I felt as if I was dreaming, but as if in my dream a mountain had been removed from my breast. I laughed hysterically and said they meant nothing. That was the first time I lied to Edward.

He said that I must have read the book attentively, for he saw that it was marked in different places; he had never marked a book in his life; it was a thing that never occurred to him to do. And then he gave it back to me; and it felt to me as if the air had grown lighter, and the sky bluer, and as if my feet sprang as by magic from the ground they trod on.

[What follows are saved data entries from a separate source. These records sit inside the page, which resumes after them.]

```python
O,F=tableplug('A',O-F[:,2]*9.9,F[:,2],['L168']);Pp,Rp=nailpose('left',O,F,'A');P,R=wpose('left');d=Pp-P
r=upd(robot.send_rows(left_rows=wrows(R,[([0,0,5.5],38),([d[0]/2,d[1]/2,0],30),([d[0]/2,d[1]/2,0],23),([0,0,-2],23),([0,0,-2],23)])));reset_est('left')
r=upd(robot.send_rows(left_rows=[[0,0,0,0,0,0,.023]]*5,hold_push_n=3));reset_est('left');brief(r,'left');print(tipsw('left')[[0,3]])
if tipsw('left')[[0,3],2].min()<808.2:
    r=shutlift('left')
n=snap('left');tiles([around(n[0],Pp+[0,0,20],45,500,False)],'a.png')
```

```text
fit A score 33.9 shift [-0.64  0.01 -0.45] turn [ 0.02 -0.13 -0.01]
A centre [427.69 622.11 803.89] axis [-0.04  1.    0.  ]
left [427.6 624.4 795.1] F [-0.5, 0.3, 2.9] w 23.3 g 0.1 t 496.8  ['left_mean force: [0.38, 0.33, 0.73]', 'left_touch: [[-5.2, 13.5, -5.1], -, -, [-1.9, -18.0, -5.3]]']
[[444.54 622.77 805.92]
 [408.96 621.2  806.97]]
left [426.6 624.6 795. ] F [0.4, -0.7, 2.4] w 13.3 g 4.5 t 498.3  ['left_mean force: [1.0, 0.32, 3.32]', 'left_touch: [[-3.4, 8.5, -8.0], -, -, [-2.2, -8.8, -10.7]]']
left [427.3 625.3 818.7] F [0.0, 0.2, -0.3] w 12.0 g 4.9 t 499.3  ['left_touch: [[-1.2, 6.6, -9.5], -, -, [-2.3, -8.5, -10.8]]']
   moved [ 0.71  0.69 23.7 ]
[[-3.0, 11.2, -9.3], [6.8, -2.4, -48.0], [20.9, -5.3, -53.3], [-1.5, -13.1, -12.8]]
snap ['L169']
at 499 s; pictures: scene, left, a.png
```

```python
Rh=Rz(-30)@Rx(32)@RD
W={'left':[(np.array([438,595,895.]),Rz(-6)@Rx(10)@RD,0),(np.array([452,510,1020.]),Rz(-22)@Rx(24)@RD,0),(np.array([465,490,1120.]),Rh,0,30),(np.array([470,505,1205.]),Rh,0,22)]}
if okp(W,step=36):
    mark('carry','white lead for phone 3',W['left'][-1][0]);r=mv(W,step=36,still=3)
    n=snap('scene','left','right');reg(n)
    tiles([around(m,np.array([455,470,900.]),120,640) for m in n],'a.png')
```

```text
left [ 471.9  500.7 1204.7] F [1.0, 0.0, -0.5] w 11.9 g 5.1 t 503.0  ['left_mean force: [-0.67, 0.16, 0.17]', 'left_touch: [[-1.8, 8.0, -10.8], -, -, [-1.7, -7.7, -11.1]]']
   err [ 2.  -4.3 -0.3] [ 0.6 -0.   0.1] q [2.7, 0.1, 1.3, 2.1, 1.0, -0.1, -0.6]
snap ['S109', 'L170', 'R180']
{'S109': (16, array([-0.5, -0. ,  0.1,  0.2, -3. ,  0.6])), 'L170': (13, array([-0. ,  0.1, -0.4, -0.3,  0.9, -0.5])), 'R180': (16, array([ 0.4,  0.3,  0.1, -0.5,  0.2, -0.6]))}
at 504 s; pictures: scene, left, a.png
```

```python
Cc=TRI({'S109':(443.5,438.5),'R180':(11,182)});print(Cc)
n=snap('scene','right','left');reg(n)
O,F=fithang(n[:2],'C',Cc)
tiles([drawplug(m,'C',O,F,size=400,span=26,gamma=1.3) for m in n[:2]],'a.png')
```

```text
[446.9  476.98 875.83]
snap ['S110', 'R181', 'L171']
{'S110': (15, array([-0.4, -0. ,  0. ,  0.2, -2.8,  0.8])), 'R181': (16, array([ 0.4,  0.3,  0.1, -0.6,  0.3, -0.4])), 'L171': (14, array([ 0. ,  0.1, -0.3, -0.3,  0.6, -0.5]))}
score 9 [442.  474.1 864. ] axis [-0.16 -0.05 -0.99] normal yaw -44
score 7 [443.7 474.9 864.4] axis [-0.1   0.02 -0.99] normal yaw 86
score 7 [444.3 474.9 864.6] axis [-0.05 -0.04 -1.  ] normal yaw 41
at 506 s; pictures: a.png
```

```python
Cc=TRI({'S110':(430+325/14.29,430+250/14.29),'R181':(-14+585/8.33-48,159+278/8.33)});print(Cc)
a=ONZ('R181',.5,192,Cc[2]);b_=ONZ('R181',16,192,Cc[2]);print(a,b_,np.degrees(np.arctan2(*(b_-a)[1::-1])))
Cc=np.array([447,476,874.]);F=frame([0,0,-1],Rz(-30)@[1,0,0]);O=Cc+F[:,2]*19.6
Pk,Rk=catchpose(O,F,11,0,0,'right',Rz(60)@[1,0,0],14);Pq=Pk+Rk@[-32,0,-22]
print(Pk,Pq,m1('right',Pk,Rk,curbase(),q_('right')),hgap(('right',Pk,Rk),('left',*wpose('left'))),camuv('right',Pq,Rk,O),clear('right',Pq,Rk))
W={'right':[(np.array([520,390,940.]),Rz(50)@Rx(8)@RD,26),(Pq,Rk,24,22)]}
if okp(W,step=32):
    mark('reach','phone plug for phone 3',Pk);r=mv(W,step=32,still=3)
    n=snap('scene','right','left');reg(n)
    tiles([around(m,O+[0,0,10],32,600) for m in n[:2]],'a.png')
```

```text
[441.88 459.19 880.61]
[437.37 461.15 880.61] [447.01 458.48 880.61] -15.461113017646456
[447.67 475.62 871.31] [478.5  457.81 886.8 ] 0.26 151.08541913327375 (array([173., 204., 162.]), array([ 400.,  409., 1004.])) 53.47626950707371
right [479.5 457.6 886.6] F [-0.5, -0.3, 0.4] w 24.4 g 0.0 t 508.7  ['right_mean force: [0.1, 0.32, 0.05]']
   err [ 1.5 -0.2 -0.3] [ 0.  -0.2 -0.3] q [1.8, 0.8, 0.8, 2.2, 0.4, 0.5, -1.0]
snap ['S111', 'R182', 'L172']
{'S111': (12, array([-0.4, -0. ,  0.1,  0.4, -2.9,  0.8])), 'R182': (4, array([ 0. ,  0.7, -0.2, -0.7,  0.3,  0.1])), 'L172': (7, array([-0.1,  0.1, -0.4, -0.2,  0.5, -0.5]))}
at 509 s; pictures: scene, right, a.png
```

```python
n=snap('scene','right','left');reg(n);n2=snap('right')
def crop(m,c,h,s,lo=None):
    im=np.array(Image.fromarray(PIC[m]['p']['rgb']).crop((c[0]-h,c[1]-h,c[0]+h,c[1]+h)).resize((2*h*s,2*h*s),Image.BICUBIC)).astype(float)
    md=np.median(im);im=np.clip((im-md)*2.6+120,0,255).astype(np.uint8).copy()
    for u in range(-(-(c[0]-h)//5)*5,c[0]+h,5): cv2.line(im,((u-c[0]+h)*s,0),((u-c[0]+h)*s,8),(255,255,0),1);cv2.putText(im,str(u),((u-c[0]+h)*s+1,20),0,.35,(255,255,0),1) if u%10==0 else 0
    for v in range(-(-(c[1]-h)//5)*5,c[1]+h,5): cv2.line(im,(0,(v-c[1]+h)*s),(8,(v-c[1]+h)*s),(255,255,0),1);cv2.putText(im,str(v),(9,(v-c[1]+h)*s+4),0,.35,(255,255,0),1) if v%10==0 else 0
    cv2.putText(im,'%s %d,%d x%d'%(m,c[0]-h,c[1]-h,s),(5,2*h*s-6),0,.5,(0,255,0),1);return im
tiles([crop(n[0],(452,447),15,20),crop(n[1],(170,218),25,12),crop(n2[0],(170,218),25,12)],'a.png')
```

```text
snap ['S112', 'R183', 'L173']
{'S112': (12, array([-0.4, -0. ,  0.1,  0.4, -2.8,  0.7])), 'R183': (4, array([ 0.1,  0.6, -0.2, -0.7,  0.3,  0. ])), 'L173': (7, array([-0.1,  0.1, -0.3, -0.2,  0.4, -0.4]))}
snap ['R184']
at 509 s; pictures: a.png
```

When that evening I was with Edward again, I looked up into his face and talked to him as I had not talked to him for nearly two years; I laughed gaily as in days of old; I saw with exultation that he laughed too, and that he asked Mrs. Middleton to play at chess with my uncle instead of him, and that he did not leave my side till the last moment that I remained in the drawing-room; and I

was foolishly, wickedly happy, till I went up to my room. and laid my head on my pillow; then came in all its bitterness the remembrance that, although he might not know my secret, another did; that if indeed he loved me, as I now thought he did (for I remembered that letter to Henry, which I had so long misunderstood, and now recognised its true meaning),—if indeed he loved me, I must, I ought, to tell him the truth; and then he would despise me, he would hate me, not only for the deed itself, but for my long silence, for my cowardly concealment. No; I had suffered so dreadfully during those minutes when I had felt myself on the brink of unavoidable confession, that, happen what might, I would not—I could not-disclose to him the truth. But should I then marry him? Should I inherit my uncle's fortune? Should I become one day the mistress of Elmsley? and from the midst of all that this world can give of joy, look, as Belshazzar looked on the handwriting on the wall, on the torrent where my own hand had hurled Mrs. Middleton's child, Edward's cousin; and one day, perhaps, be denounced, betrayed, exposed, by Henry Lovell, whose words began that night to be realised: 'With every throb of love for another there will be in your heart a pang of fear, a shudder of terror, a thought of me?'

Hour after hour I tossed about my bed, unable to close my eyes in sleep; at times, in spite of everything, feeling wildly happy; at others forming the most solemn resolutions that neither the weakness of my own heart nor the persecutions of others should induce me to think even of marrying Edward, and yet unable to conceal from myself that the next time I saw him, the next time my eyes met his, they would betray to him all that long-subdued and unconfessed love which had now grown into a passion astonishing to myself, and ruled my undisciplined mind beyond all power of restraint and control.